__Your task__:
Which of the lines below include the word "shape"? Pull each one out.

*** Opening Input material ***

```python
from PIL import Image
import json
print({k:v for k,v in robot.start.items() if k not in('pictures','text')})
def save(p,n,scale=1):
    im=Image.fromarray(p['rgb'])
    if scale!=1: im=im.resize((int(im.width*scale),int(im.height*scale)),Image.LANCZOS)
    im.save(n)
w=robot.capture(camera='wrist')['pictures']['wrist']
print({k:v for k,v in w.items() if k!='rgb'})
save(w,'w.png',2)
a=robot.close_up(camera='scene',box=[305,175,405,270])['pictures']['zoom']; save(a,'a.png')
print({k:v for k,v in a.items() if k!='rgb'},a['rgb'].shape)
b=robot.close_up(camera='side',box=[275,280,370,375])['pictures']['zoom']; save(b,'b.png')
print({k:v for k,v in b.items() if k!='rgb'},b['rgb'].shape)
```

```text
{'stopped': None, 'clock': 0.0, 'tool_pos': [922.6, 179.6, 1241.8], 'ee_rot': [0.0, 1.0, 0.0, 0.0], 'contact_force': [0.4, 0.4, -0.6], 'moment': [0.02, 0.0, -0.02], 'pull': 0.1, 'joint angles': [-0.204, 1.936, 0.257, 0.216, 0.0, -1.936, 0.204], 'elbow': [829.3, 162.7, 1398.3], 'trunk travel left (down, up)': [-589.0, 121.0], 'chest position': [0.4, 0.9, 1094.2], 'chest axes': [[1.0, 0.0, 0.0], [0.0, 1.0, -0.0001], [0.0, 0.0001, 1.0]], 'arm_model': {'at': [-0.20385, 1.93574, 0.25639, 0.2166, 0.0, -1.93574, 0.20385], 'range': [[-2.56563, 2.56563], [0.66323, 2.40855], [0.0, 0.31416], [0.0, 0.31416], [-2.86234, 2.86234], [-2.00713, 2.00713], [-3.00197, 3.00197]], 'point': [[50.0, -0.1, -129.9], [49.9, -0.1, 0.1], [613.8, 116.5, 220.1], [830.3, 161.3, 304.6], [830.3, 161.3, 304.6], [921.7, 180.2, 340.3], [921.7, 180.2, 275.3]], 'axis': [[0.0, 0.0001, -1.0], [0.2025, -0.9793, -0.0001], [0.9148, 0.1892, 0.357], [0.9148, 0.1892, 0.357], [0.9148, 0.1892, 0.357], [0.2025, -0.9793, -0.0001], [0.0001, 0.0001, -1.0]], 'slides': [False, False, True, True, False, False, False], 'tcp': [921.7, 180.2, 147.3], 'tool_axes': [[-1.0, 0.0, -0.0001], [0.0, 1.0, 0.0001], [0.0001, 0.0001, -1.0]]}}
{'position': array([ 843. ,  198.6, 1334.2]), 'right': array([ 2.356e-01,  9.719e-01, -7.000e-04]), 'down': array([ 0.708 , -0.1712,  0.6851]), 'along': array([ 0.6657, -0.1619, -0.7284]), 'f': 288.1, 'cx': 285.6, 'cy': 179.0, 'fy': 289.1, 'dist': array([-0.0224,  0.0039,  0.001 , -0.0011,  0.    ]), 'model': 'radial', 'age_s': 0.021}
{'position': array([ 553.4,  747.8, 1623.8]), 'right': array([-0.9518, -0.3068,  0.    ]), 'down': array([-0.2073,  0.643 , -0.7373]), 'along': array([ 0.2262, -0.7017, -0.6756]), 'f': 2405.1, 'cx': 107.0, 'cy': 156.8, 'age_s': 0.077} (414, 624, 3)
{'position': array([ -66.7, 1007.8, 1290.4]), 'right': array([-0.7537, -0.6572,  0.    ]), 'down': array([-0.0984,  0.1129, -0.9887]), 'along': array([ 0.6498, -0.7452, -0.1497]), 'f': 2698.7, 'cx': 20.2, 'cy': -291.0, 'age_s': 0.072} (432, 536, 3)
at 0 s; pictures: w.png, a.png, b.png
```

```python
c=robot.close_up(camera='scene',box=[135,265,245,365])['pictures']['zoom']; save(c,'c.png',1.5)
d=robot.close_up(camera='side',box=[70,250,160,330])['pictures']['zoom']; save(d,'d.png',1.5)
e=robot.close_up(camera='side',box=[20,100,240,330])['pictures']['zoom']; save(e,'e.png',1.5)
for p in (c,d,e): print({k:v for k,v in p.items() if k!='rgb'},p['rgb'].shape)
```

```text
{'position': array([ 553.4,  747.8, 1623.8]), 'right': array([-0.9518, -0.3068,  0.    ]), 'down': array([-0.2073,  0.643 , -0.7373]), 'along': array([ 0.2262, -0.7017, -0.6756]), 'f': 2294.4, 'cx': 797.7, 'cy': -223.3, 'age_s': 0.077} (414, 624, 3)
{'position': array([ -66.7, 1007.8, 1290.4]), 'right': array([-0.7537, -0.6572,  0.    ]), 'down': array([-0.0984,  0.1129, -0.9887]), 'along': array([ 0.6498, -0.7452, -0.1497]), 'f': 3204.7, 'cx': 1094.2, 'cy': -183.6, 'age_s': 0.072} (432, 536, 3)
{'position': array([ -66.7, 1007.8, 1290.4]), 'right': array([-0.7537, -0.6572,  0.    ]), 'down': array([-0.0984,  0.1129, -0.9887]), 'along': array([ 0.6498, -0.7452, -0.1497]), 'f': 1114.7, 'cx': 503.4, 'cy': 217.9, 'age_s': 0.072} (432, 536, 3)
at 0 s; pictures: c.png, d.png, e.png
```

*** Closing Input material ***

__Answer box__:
print({k:v for k,v in a.items() if k!='rgb'},a['rgb'].shape)
print({k:v for k,v in b.items() if k!='rgb'},b['rgb'].shape)
for p in (c,d,e): print({k:v for k,v in p.items() if k!='rgb'},p['rgb'].shape)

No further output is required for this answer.